Par exemple : « Président Clinton, que dites-vous aux gens qui ont le sentiment que les deux partis sont achetés par les entreprises et que leur vote ne fait aucune différence ? » » et « [Pourquoi], lorsque vous vous êtes présenté pour la première fois à la présidence, êtes-vous retourné au milieu de votre campagne, en Arkansas, et avez-vous présidé à l'exécution d'un homme déficient mental ? et « Les chiffres de l'ONU montrent que jusqu'à 5,000 XNUMX enfants meurent en Irak à cause des sanctions contre l'Irak ».
Les réponses spontanées et fanfaronnes de Clinton ont brisé la surface huileuse qu'il avait cultivée. Il a accusé Amy d'être « hostile, combative et irrespectueuse ». Elle n’avait rien de tel. Amy et Alan Nairn, un autre journaliste américain exceptionnel qui a révélé la complicité d'Henry Kissinger dans l'agonie du Timor oriental, étaient au Timor oriental lorsque des jeunes étaient massacrés par les troupes indonésiennes au cimetière de Santa Cruz à Dili, en 1991. Son reportage était extraordinairement courageux. . Entourée de morts et de mourants, elle tenait Alan dans ses bras ; sa tête avait été fracturée par l'un des soldats.

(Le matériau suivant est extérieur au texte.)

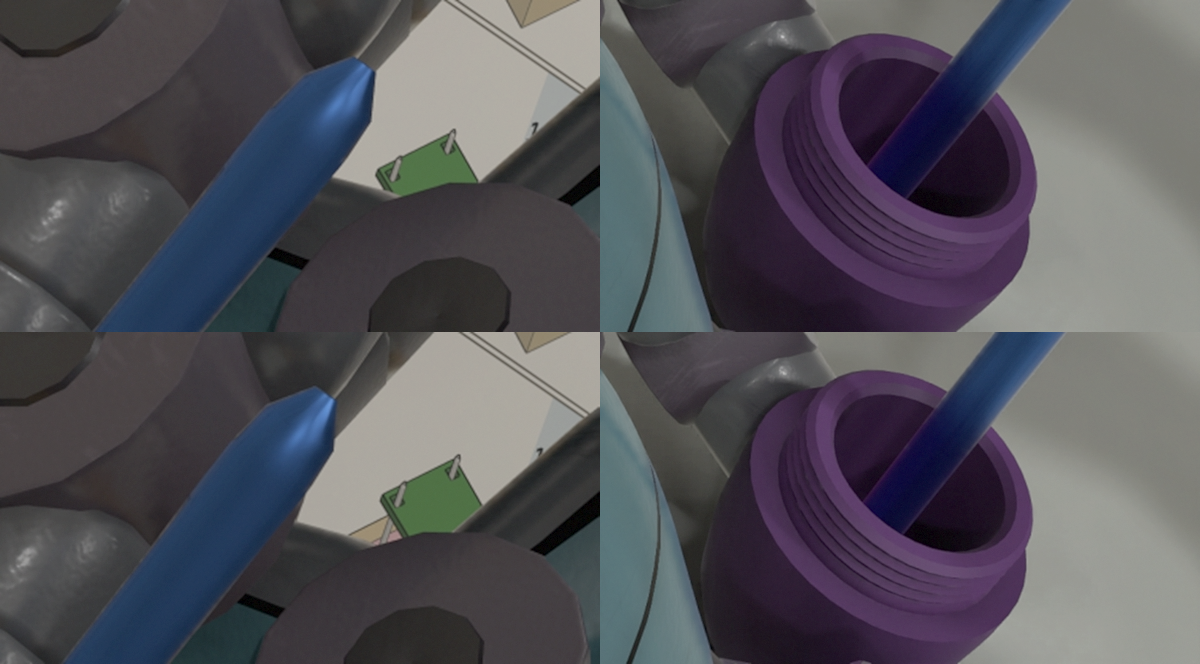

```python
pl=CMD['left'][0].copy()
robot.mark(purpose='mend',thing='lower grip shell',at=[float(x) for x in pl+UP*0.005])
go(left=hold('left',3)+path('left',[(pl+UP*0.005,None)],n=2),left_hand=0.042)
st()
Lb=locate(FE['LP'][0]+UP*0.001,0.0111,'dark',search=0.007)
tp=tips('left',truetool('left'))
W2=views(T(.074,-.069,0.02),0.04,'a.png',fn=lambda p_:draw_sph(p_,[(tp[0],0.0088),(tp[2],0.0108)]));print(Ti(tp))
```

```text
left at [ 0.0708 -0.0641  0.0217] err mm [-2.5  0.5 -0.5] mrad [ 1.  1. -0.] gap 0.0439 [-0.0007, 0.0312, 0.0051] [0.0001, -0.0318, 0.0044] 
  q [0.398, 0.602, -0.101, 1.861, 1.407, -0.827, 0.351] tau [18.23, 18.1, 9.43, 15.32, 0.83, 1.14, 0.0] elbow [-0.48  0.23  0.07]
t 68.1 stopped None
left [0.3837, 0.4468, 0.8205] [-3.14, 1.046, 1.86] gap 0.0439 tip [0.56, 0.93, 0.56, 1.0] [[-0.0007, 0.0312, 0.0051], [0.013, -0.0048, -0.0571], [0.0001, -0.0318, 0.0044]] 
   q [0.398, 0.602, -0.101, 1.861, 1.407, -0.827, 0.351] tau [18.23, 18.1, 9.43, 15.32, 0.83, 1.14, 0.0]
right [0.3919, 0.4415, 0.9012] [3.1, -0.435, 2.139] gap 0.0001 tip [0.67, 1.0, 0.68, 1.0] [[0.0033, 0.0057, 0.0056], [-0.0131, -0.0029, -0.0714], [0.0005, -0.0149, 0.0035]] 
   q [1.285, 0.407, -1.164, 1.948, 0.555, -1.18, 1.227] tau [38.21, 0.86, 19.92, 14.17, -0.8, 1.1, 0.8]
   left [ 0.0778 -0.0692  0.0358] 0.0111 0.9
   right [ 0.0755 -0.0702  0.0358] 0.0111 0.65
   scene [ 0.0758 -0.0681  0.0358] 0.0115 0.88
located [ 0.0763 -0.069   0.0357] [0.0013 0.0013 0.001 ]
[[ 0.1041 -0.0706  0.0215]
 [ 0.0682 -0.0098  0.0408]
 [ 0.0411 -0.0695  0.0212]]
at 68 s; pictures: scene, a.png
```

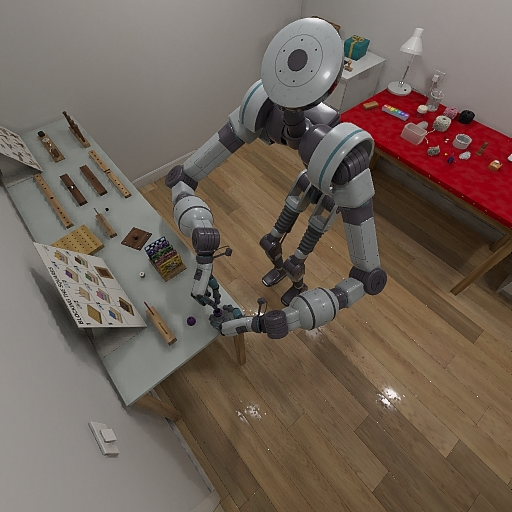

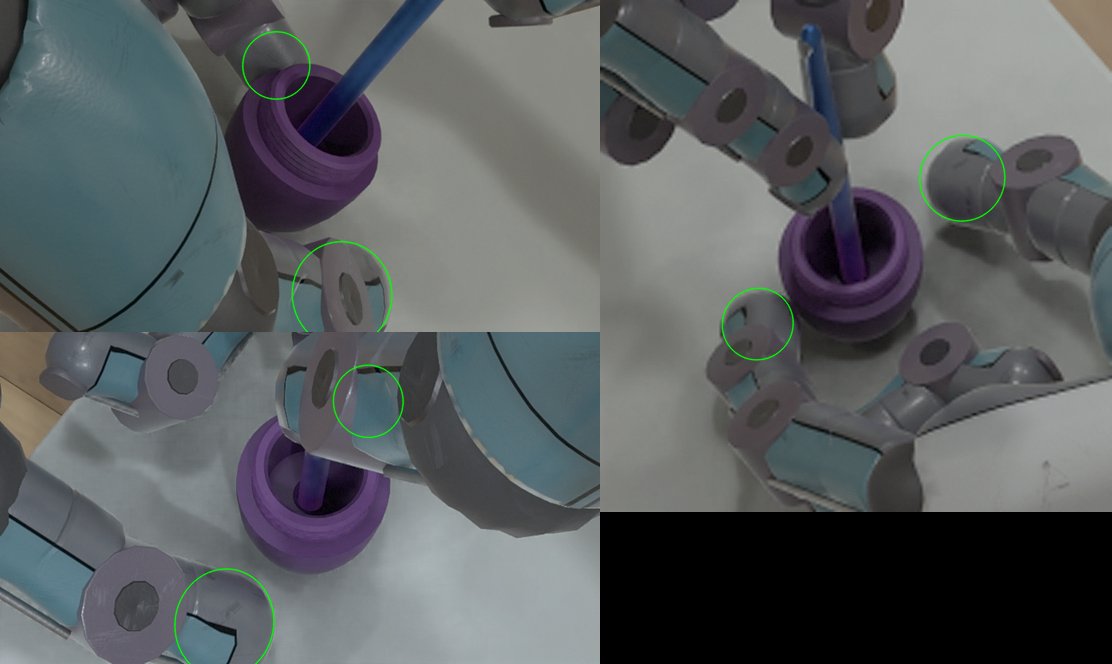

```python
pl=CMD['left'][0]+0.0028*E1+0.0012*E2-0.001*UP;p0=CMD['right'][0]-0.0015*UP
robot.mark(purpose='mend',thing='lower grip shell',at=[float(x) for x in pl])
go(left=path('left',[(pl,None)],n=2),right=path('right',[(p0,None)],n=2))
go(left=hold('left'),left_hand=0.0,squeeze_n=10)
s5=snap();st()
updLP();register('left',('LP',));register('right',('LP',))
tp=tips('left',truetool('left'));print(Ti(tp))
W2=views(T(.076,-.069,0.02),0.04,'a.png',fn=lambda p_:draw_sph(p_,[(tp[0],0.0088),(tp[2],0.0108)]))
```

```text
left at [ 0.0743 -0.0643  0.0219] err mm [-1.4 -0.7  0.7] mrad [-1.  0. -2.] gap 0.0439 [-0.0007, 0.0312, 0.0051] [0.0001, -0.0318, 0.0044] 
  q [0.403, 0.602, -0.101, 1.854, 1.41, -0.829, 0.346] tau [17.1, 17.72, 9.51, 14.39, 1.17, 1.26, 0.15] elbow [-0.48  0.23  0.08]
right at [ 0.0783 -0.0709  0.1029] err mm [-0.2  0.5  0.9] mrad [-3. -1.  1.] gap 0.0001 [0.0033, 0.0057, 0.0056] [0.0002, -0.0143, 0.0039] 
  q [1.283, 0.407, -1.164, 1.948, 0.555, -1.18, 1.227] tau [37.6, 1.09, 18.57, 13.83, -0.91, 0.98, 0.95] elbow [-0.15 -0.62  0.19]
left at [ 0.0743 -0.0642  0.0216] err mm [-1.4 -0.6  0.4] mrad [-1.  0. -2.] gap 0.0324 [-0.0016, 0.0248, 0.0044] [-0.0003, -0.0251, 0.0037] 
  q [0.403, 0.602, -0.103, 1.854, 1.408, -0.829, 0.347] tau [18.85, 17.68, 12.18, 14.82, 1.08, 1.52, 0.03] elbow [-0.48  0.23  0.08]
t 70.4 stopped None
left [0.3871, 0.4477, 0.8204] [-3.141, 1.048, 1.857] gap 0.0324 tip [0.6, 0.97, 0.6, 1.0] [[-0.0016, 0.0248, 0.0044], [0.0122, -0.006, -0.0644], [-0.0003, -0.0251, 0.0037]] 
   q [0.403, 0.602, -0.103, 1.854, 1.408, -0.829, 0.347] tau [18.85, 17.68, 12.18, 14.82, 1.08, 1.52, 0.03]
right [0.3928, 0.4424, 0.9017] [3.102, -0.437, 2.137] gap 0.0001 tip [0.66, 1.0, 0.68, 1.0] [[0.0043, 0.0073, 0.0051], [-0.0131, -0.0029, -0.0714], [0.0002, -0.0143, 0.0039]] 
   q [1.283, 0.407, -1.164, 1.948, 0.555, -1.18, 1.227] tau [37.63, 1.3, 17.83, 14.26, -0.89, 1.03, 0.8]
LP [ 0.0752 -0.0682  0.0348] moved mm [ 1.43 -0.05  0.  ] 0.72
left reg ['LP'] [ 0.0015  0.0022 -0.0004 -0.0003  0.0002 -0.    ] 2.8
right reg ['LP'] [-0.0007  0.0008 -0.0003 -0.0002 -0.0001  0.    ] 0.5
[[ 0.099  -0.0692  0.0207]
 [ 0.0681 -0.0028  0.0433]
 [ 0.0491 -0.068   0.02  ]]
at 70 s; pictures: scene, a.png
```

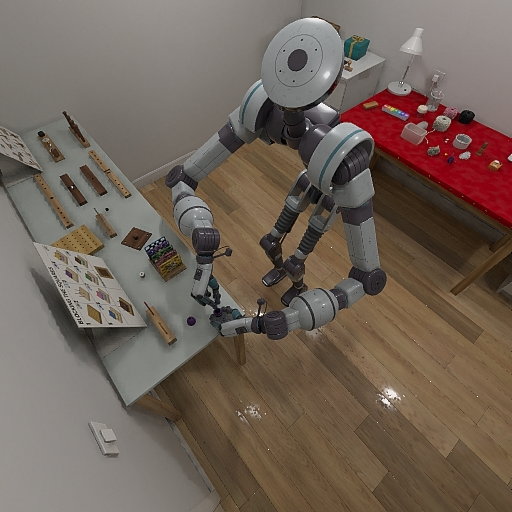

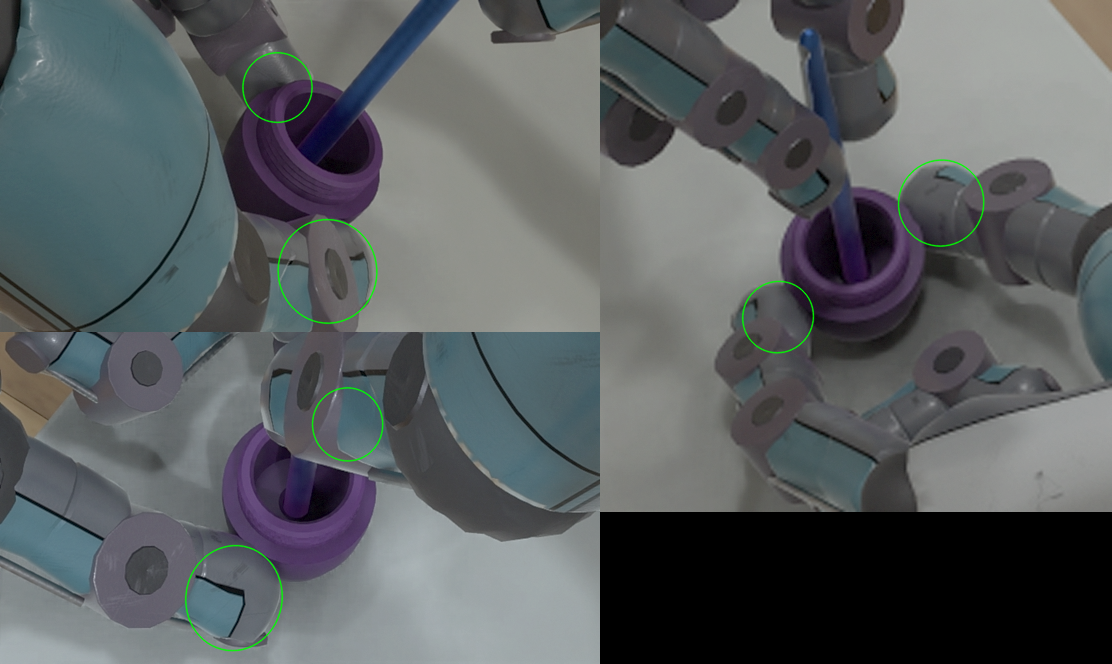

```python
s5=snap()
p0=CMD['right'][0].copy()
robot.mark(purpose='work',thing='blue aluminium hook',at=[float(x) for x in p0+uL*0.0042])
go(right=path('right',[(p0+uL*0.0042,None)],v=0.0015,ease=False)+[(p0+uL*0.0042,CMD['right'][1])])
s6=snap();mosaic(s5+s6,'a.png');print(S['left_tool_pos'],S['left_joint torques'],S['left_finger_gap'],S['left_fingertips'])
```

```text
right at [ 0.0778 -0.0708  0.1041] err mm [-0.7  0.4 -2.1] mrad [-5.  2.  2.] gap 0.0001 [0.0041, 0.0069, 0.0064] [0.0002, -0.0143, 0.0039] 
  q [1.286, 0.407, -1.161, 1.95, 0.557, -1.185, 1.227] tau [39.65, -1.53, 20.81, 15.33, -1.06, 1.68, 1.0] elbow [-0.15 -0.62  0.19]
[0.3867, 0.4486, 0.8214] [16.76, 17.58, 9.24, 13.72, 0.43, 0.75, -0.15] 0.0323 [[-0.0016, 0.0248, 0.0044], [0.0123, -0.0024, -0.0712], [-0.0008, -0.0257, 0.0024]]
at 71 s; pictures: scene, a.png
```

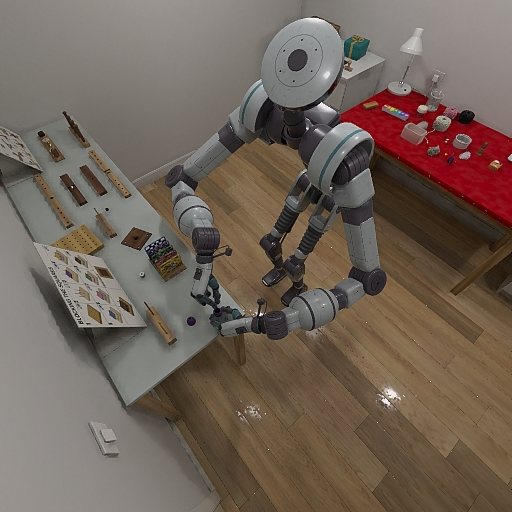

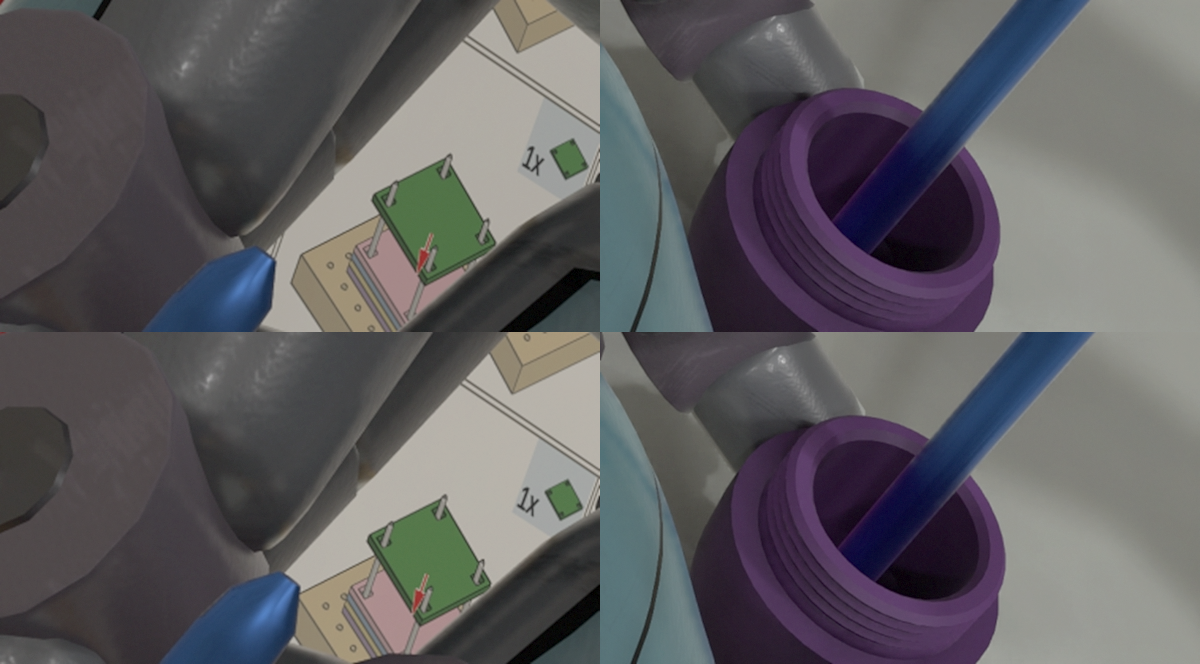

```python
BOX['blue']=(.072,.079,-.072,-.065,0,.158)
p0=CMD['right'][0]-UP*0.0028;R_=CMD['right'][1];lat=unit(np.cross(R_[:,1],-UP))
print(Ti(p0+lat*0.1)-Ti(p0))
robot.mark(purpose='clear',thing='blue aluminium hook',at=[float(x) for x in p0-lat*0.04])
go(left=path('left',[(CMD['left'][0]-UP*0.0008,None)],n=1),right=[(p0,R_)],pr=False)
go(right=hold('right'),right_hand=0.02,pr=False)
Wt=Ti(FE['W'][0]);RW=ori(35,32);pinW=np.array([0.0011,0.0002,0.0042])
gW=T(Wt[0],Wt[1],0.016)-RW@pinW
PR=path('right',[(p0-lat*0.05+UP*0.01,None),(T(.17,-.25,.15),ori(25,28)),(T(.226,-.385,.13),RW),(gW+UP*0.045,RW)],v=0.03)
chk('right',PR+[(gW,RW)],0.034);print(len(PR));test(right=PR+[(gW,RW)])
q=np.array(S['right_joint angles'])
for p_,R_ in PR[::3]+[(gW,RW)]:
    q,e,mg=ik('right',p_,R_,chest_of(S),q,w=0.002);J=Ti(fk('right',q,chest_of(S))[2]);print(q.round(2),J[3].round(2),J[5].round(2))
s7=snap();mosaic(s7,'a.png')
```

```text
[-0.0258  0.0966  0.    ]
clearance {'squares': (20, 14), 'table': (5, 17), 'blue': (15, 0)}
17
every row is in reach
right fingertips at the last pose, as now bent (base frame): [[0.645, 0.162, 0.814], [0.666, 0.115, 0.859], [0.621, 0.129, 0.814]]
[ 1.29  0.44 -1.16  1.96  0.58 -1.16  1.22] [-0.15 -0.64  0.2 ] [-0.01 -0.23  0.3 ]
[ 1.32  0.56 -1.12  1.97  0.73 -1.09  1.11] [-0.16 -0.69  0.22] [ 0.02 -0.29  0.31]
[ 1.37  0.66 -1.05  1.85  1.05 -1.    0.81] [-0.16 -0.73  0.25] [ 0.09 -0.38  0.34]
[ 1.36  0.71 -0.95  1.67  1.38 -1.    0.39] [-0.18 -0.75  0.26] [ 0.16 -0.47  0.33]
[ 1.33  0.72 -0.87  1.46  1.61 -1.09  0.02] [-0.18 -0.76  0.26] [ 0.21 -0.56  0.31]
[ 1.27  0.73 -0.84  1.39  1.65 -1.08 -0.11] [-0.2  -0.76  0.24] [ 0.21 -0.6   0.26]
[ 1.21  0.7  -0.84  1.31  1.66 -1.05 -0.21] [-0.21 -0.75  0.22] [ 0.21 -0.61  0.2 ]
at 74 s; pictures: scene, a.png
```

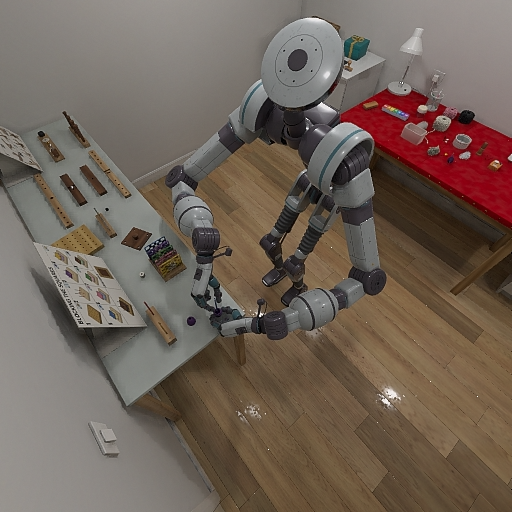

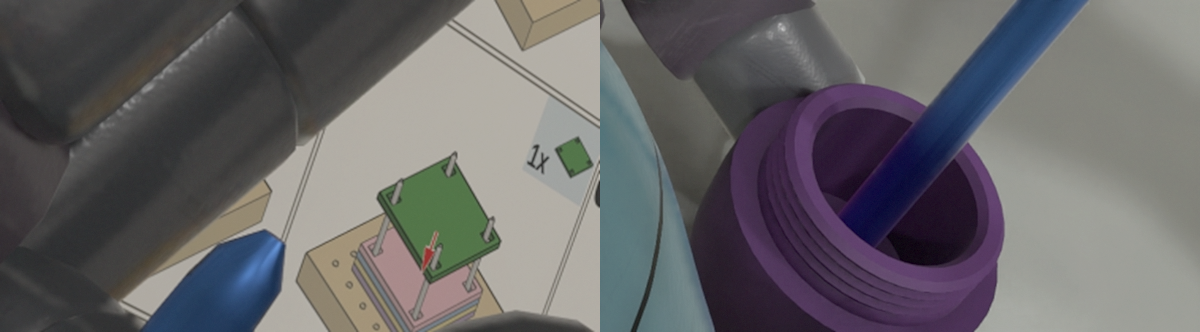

Le 11 septembre, elle diffusait depuis le sous-sol d'une caserne de pompiers, à quelques pâtés de maisons des tours jumelles. Même à ce moment-là, alors que ses collègues hébergeaient des gens, elle a organisé une discussion sur le terrorisme mondial, « à la recherche de perspectives et d’explications, ce qui est le travail du journalisme ». Elle a souligné que le 11 septembre était également un jour important dans l'histoire du Chili. « C'est le jour où, a-t-elle déclaré, le président Salvador Allende est mort au milieu de la montée du régime Pinochet, pleinement soutenu par les États-Unis. Ce sont le président Nixon et Henry Kissinger qui sont responsables de milliers de morts chiliens. Sa précision a un toucher sûr. Dans ses reportages sur Bush, elle fait toujours référence au « président choisi ». Elle ne réussirait pas le test Shrager.